Dissens und Demokratie

Der Zustand von Demokratien lässt sich sehr gut ablesen an der Art und Weise, wie mit dem Dissens umgegangen wird. Wenn es möglich ist, eine abweichende Meinung zu äußern, ohne sogleich diskreditiert zu werden, wenn man in der Lage ist, sich gegenseitig zuzuhören, wenn die unterschiedlichen Auffassungen unvermindert und ungefiltert aufeinander stoßen und in aller Härte ausgefochten werden können, ohne dass darunter der Respekt und das spätere, erneute Zusammenleben nicht ein für alle Mal verhindert wird, dann herrschen Zustände, die sehr wohl als lebendige Demokratie bezeichnet werden können.

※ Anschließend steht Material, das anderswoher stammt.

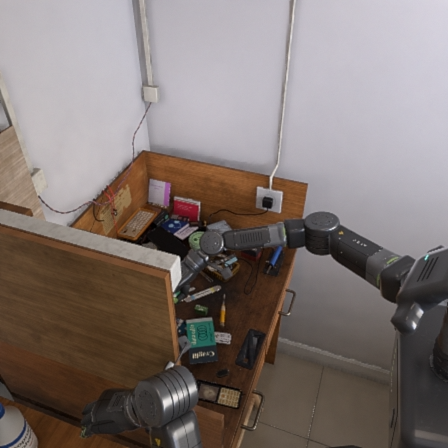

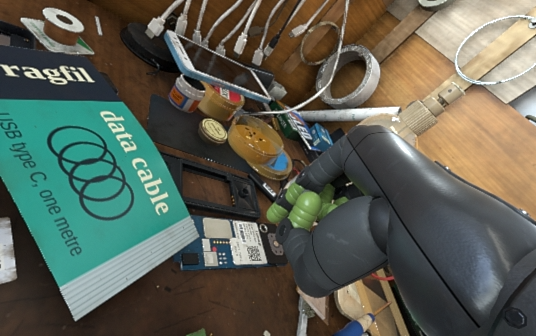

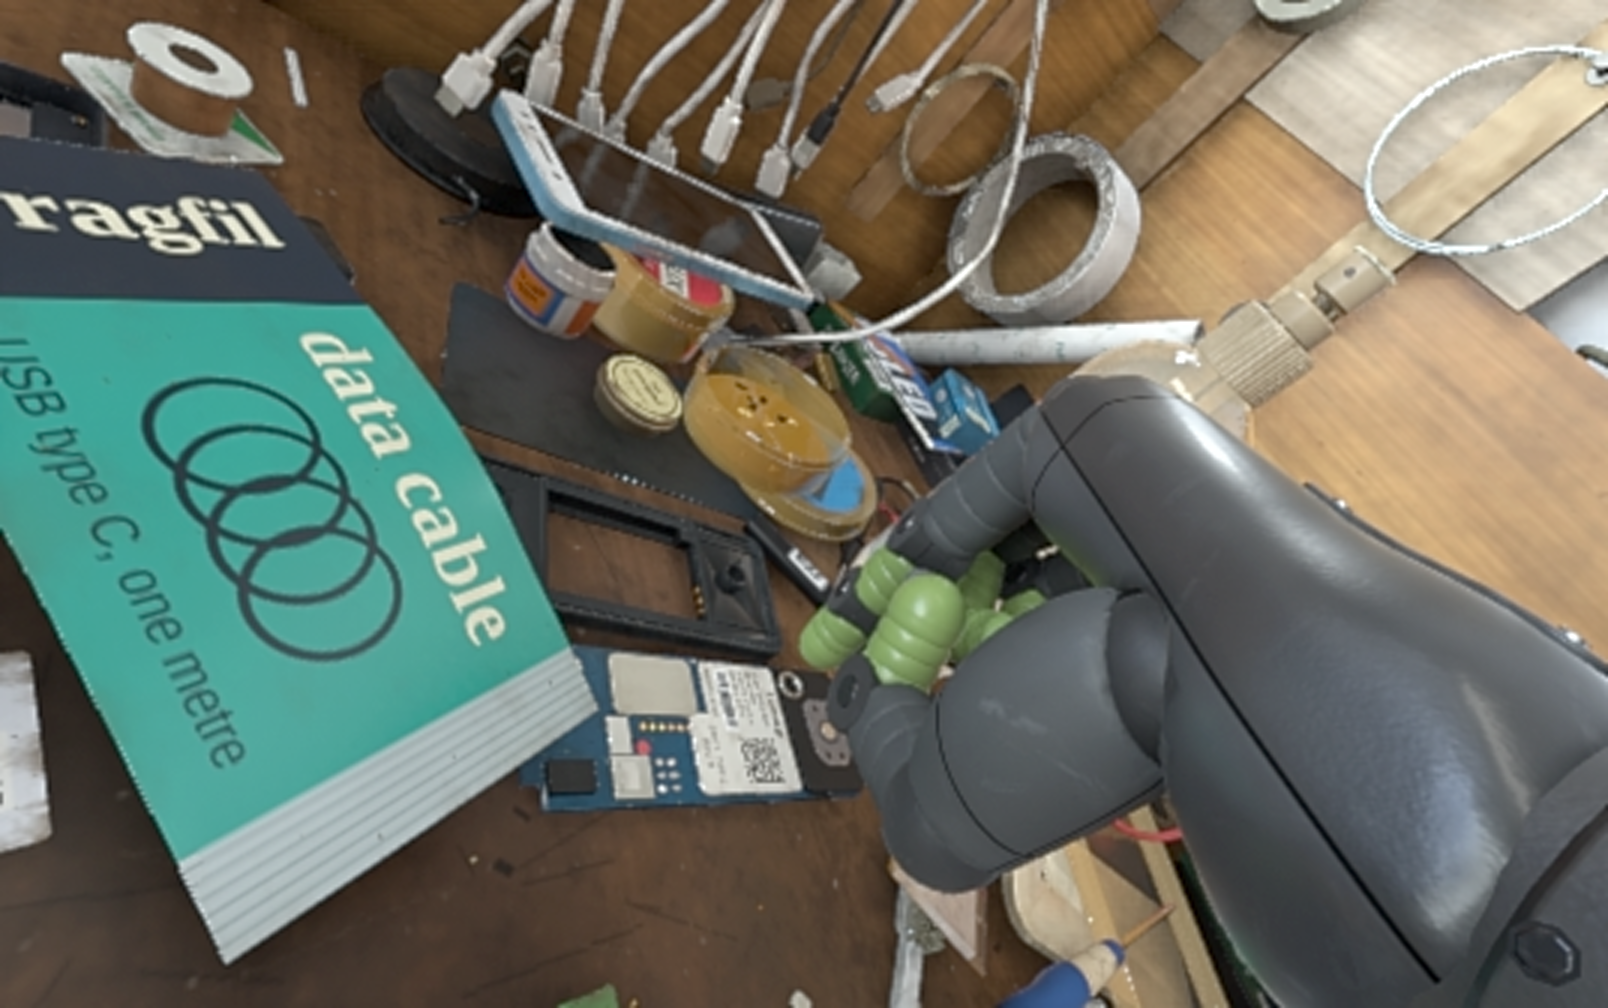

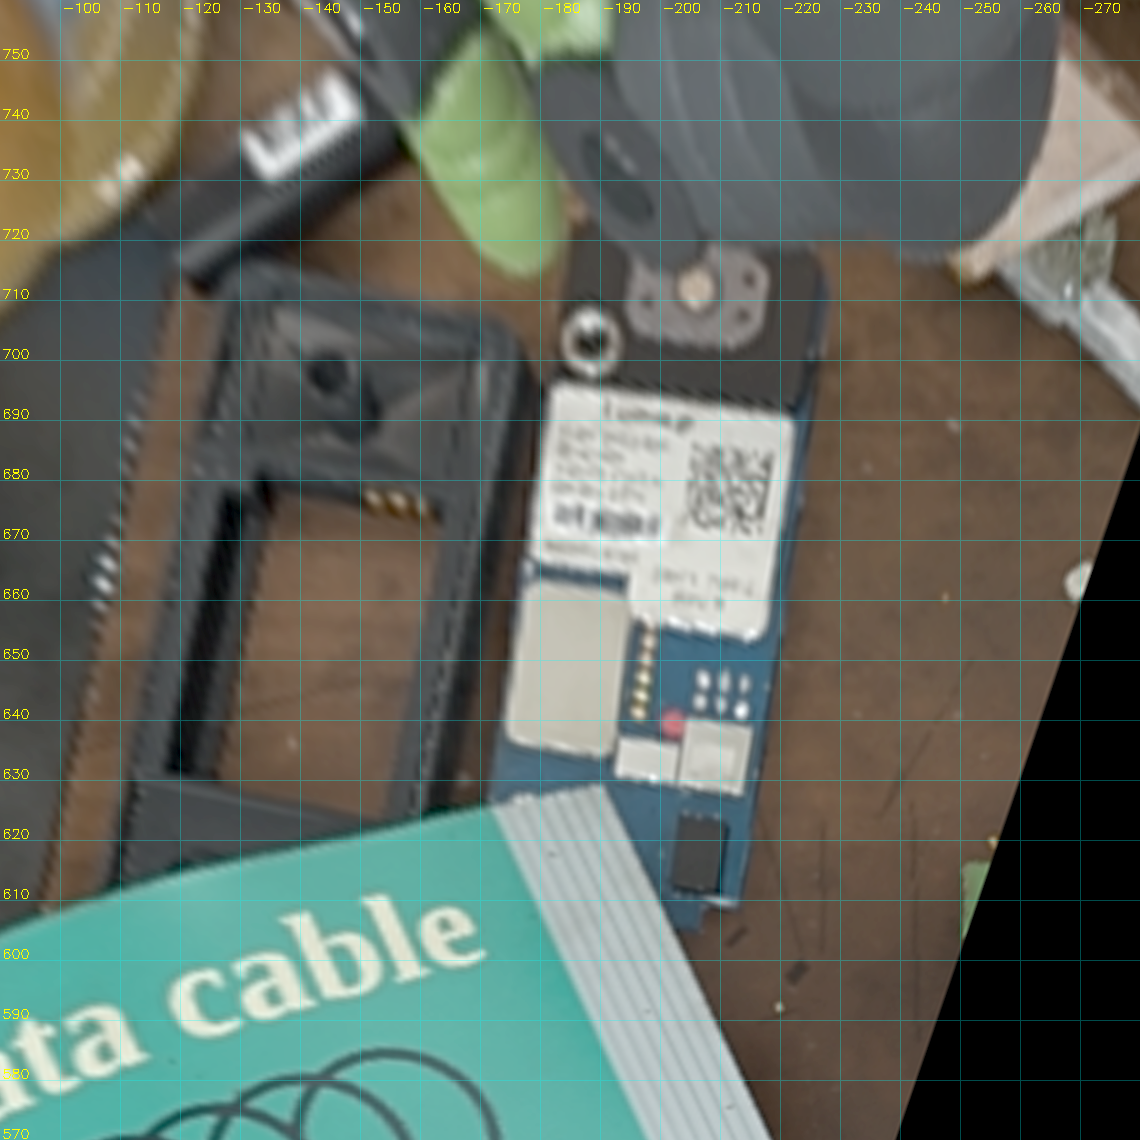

Gesellschaften, die in der Lage sind, kultiviert und zivilisiert mit ihrem Dissens umzugehen, gehören eher zu den seltenen Fällen. Sie sind in der Regel Glücksfälle oder sie haben einen langen, argen Weg der Erkenntnis hinter sich. Denn es besteht ein großer Unterschied zwischen einem verfassungsmäßig verbrieften Recht, seine Meinung frei und ungehindert äußern zu können und der Fähigkeit der in dieser Gesellschaft lebenden Individuen, mit abweichenden Meinungen, gegensätzlichen Standpunkten und gravierend unterschiedlichen Interessen auch umgehen zu können. Dazu gehört ein hoher Grad an kognitiver Potenz, sozialer Kompetenz und emotionaler Reife. Alles Qualitäten, die in einem Jahrhunderte währenden Prozess der Aufklärung gereift sind. Neben allem, was mit Rechten und Gerechtigkeit zu tun hat, wird die letzte Schicht, die zu einer wahrhaften demokratischen Qualität gereicht, durch Dimensionen wie Geduld und Demut geprägt.

Gestatten wir uns den Schwenk auf unsere vorherrschende Alltagsprofanität, so sehen wir gleich, mit welchen Problemen wir zu kämpfen haben, wenn wir uns über den Begriff und den Zustand unserer Demokratie unterhalten. Der Dissens wird nahezu systematisch vermieden. In einer Art kollektiver Starre, oder, wie manche Zyniker gar nicht so unzutreffend formulieren würden, nach dem System des Sozial-Mikados wird so lange gewartet, bis der erste Akteur einen Zug macht, um dann im kollektiven Wolfsgeheul, emotional überladen und unreflektiert über das Opfer der eigenen Courage herzufallen. Da toben sich Kohorten aus, die von ihrem Bewusstseinsstand und ihrem Sozialverhalten nicht einmal die Schwelle ins Mittelalter geschafft hätten, jedoch begleitet von einer moralisch selbst inthronisierten Majorität, die dem tobenden Mob permanent signalisiert, auf der richtigen Seite zu stehen.

Und es geht in jedem Fall darum, diejenigen, die den Anlass zum Dissens geben, in ihrem Wesen zu vernichten und für alle Zeiten untragbar zu machen. Das hat Methode und herrscht in nahezu allen Subkulturen, die die verfasste Demokratie vorsieht: Auf den Regierungsbänken, in den Institutionen, bei den Medien und im Volk selbst. Emotional und zivilisatorisch vor-aufklärerisch, sind sie, kalten Auges betrachtet, ein Indiz für die katastrophale Befindlichkeit der Demokratie. Die Hetzjagd auf den Dissens, die Vergötterung des Mediokren und Ignoranz gegenüber dem Anderssein zeugen von einer auf der ganzen Linie post-totalitären Tradition, die es in sich hat.

Das Aberwitzige an diesem Konstrukt ist das formale Reklamieren des Gegenteils: Nie wurde mehr der Begriff der Gerechtigkeit bemüht, nie mehr der Toleranz die Lanze gebrochen und nie mehr das Bekenntnis zu Diversität gegeben. Und nie herrschte so unverblümt der Egoismus, nie wurde das Andersartige so gemeuchelt und nie erschien das Herrschende so Monolithisch. Von der Demokratie sind wir weit entfernt. Der eklatante Widerspruch von Schein und Sein hingegen ist der beste Vorbote für ein neues, anti-zivilisatorisches Bacchanal.